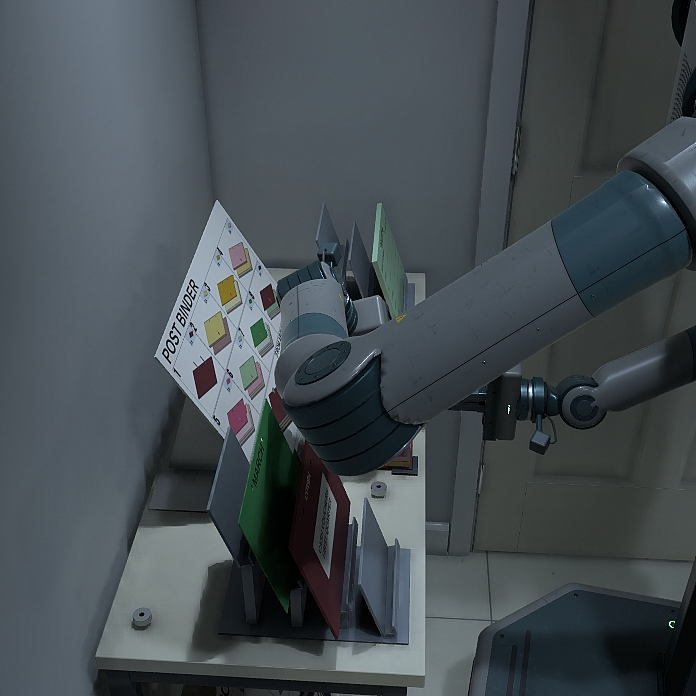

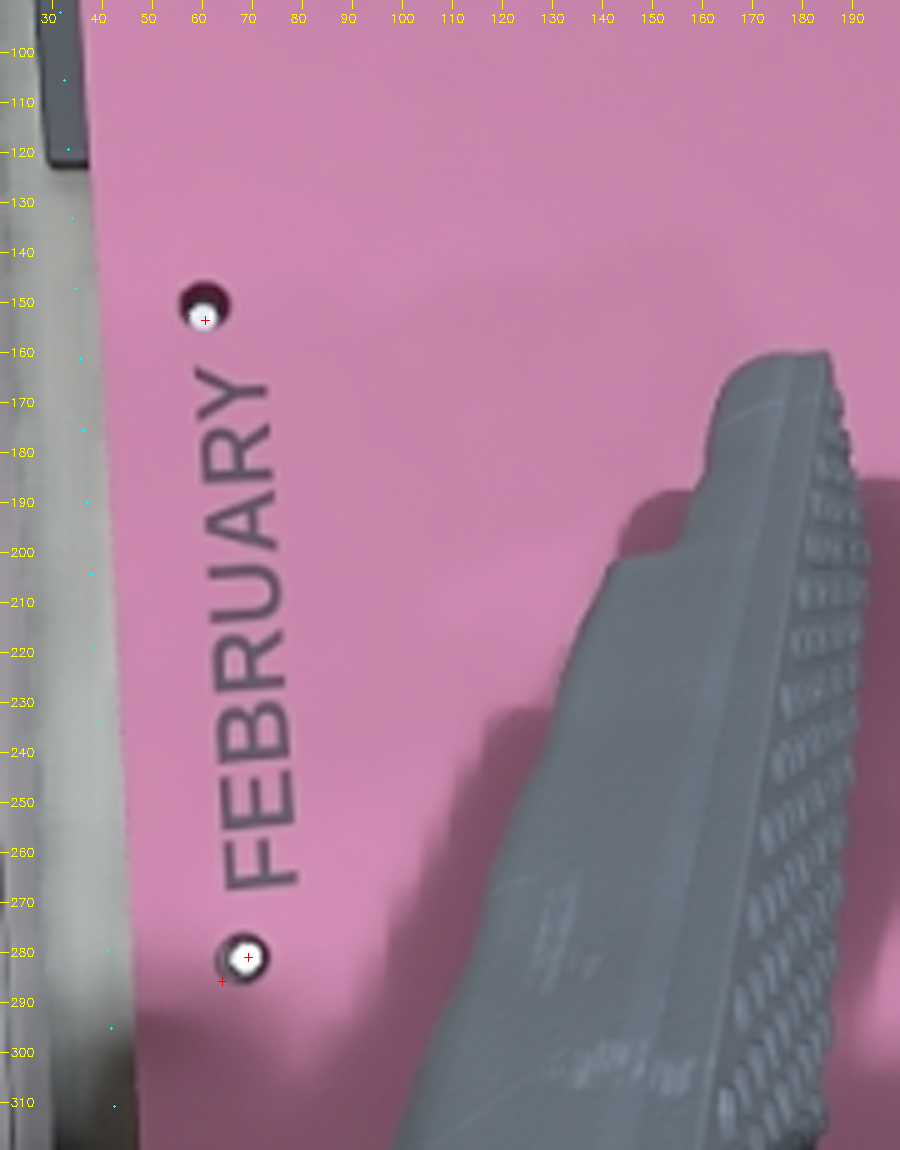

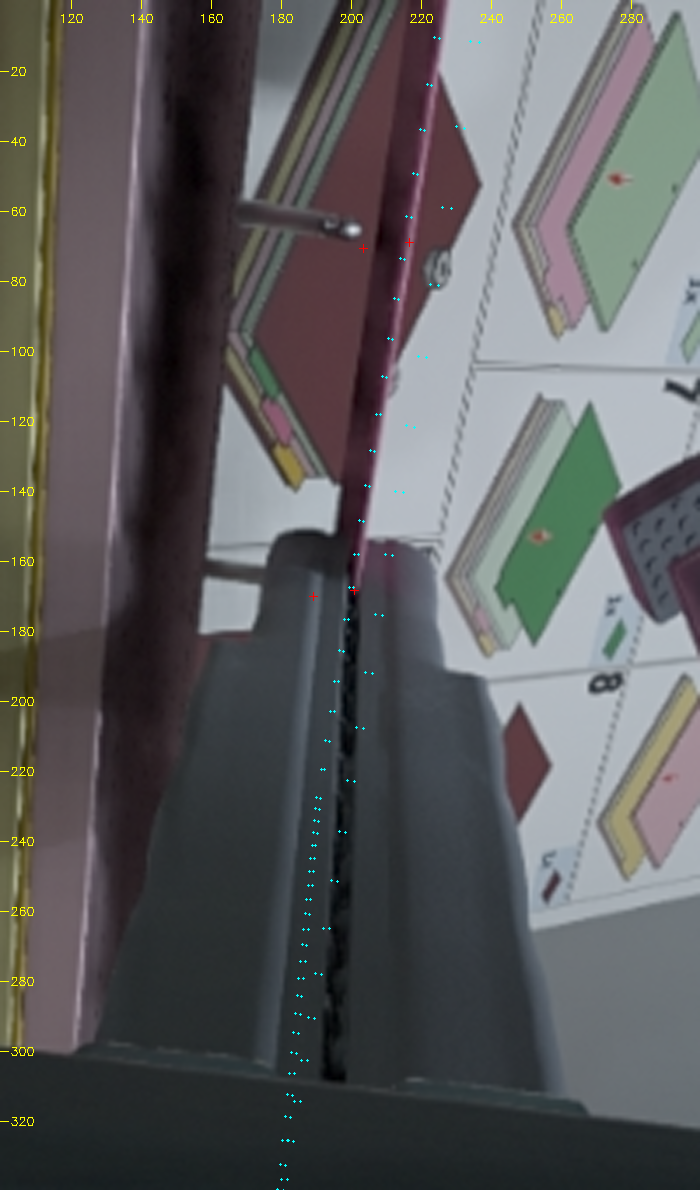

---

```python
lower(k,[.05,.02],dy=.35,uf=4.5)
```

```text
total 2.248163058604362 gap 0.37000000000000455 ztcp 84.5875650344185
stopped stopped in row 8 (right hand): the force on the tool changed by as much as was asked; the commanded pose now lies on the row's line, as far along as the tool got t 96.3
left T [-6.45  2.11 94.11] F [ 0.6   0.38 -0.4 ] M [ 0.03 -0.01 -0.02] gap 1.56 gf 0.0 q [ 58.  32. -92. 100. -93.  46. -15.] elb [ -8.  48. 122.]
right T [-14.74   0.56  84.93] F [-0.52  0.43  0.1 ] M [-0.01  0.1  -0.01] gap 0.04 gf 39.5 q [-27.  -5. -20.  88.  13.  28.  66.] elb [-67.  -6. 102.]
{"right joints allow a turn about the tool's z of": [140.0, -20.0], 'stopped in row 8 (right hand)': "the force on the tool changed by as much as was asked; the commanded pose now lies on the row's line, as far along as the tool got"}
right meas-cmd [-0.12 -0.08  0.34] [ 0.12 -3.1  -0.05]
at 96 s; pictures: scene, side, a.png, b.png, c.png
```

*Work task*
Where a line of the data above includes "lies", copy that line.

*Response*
stopped stopped in row 8 (right hand): the force on the tool changed by as much as was asked; the commanded pose now lies on the row's line, as far along as the tool got t 96.3
{"right joints allow a turn about the tool's z of": [140.0, -20.0], 'stopped in row 8 (right hand)': "the force on the tool changed by as much as was asked; the commanded pose now lies on the row's line, as far along as the tool got"}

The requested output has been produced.